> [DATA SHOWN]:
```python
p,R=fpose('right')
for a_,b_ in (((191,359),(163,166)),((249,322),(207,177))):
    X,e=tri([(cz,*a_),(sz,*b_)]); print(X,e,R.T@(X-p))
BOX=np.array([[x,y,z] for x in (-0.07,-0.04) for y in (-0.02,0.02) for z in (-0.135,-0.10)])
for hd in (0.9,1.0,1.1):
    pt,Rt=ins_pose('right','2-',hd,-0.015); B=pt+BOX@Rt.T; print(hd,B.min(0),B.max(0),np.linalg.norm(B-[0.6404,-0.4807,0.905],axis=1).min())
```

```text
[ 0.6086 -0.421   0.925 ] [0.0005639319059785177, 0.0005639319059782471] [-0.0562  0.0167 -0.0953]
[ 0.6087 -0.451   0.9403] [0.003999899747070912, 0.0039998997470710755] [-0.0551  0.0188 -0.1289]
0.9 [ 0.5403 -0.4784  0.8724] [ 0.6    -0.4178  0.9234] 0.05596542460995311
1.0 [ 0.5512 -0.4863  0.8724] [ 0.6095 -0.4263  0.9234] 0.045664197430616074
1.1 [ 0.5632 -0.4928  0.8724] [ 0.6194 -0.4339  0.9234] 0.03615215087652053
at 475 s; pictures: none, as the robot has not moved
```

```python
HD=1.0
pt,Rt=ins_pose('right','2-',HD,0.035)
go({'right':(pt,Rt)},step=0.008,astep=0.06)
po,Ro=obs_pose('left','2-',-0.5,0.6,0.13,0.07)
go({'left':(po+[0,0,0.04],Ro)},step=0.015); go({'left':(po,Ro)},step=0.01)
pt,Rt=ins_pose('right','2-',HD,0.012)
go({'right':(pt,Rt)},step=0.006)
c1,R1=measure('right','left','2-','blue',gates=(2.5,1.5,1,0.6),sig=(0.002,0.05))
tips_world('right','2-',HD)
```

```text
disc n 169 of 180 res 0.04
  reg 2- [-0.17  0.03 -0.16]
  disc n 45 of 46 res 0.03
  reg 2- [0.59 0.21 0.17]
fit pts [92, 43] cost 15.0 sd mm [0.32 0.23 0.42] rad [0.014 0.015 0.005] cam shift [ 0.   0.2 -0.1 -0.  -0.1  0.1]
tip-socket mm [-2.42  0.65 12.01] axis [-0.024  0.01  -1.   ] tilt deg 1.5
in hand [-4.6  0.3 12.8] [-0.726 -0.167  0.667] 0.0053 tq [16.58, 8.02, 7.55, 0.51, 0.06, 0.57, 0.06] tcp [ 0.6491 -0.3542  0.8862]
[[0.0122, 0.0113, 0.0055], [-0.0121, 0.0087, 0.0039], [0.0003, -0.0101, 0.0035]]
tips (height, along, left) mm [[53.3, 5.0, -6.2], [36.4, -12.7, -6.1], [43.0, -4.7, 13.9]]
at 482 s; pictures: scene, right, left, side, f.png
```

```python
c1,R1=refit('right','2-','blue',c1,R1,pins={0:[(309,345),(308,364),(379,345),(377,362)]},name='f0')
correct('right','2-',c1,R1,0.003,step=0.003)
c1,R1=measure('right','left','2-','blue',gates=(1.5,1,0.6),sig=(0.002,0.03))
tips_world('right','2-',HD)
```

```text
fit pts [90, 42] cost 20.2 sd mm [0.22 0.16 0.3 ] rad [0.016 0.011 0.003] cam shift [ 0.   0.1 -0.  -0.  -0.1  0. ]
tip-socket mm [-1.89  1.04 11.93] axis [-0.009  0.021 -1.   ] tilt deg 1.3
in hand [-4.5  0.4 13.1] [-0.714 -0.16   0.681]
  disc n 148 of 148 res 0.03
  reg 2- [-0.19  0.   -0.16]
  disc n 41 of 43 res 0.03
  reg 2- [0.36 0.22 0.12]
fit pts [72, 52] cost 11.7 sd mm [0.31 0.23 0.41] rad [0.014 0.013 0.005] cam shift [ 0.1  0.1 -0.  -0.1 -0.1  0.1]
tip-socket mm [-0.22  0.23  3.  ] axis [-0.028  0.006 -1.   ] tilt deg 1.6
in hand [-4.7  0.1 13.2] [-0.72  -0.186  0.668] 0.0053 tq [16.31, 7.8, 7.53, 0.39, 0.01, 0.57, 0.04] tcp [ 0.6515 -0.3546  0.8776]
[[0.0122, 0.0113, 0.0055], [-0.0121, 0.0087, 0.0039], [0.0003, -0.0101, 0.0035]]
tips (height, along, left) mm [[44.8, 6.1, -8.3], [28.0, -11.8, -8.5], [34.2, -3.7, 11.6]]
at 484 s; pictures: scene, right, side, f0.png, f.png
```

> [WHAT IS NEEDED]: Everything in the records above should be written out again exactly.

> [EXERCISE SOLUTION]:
```python
p,R=fpose('right')
for a_,b_ in (((191,359),(163,166)),((249,322),(207,177))):
    X,e=tri([(cz,*a_),(sz,*b_)]); print(X,e,R.T@(X-p))
BOX=np.array([[x,y,z] for x in (-0.07,-0.04) for y in (-0.02,0.02) for z in (-0.135,-0.10)])
for hd in (0.9,1.0,1.1):
    pt,Rt=ins_pose('right','2-',hd,-0.015); B=pt+BOX@Rt.T; print(hd,B.min(0),B.max(0),np.linalg.norm(B-[0.6404,-0.4807,0.905],axis=1).min())
```

```text
[ 0.6086 -0.421   0.925 ] [0.0005639319059785177, 0.0005639319059782471] [-0.0562  0.0167 -0.0953]
[ 0.6087 -0.451   0.9403] [0.003999899747070912, 0.0039998997470710755] [-0.0551  0.0188 -0.1289]
0.9 [ 0.5403 -0.4784  0.8724] [ 0.6    -0.4178  0.9234] 0.05596542460995311
1.0 [ 0.5512 -0.4863  0.8724] [ 0.6095 -0.4263  0.9234] 0.045664197430616074
1.1 [ 0.5632 -0.4928  0.8724] [ 0.6194 -0.4339  0.9234] 0.03615215087652053
at 475 s; pictures: none, as the robot has not moved
```

```python
HD=1.0
pt,Rt=ins_pose('right','2-',HD,0.035)
go({'right':(pt,Rt)},step=0.008,astep=0.06)
po,Ro=obs_pose('left','2-',-0.5,0.6,0.13,0.07)
go({'left':(po+[0,0,0.04],Ro)},step=0.015); go({'left':(po,Ro)},step=0.01)
pt,Rt=ins_pose('right','2-',HD,0.012)
go({'right':(pt,Rt)},step=0.006)
c1,R1=measure('right','left','2-','blue',gates=(2.5,1.5,1,0.6),sig=(0.002,0.05))
tips_world('right','2-',HD)
```

```text
disc n 169 of 180 res 0.04
  reg 2- [-0.17  0.03 -0.16]
  disc n 45 of 46 res 0.03
  reg 2- [0.59 0.21 0.17]
fit pts [92, 43] cost 15.0 sd mm [0.32 0.23 0.42] rad [0.014 0.015 0.005] cam shift [ 0.   0.2 -0.1 -0.  -0.1  0.1]
tip-socket mm [-2.42  0.65 12.01] axis [-0.024  0.01  -1.   ] tilt deg 1.5
in hand [-4.6  0.3 12.8] [-0.726 -0.167  0.667] 0.0053 tq [16.58, 8.02, 7.55, 0.51, 0.06, 0.57, 0.06] tcp [ 0.6491 -0.3542  0.8862]
[[0.0122, 0.0113, 0.0055], [-0.0121, 0.0087, 0.0039], [0.0003, -0.0101, 0.0035]]
tips (height, along, left) mm [[53.3, 5.0, -6.2], [36.4, -12.7, -6.1], [43.0, -4.7, 13.9]]
at 482 s; pictures: scene, right, left, side, f.png
```

```python
c1,R1=refit('right','2-','blue',c1,R1,pins={0:[(309,345),(308,364),(379,345),(377,362)]},name='f0')
correct('right','2-',c1,R1,0.003,step=0.003)
c1,R1=measure('right','left','2-','blue',gates=(1.5,1,0.6),sig=(0.002,0.03))
tips_world('right','2-',HD)
```

```text
fit pts [90, 42] cost 20.2 sd mm [0.22 0.16 0.3 ] rad [0.016 0.011 0.003] cam shift [ 0.   0.1 -0.  -0.  -0.1  0. ]
tip-socket mm [-1.89  1.04 11.93] axis [-0.009  0.021 -1.   ] tilt deg 1.3
in hand [-4.5  0.4 13.1] [-0.714 -0.16   0.681]
  disc n 148 of 148 res 0.03
  reg 2- [-0.19  0.   -0.16]
  disc n 41 of 43 res 0.03
  reg 2- [0.36 0.22 0.12]
fit pts [72, 52] cost 11.7 sd mm [0.31 0.23 0.41] rad [0.014 0.013 0.005] cam shift [ 0.1  0.1 -0.  -0.1 -0.1  0.1]
tip-socket mm [-0.22  0.23  3.  ] axis [-0.028  0.006 -1.   ] tilt deg 1.6
in hand [-4.7  0.1 13.2] [-0.72  -0.186  0.668] 0.0053 tq [16.31, 7.8, 7.53, 0.39, 0.01, 0.57, 0.04] tcp [ 0.6515 -0.3546  0.8776]
[[0.0122, 0.0113, 0.0055], [-0.0121, 0.0087, 0.0039], [0.0003, -0.0101, 0.0035]]
tips (height, along, left) mm [[44.8, 6.1, -8.3], [28.0, -11.8, -8.5], [34.2, -3.7, 11.6]]
at 484 s; pictures: scene, right, side, f0.png, f.png
```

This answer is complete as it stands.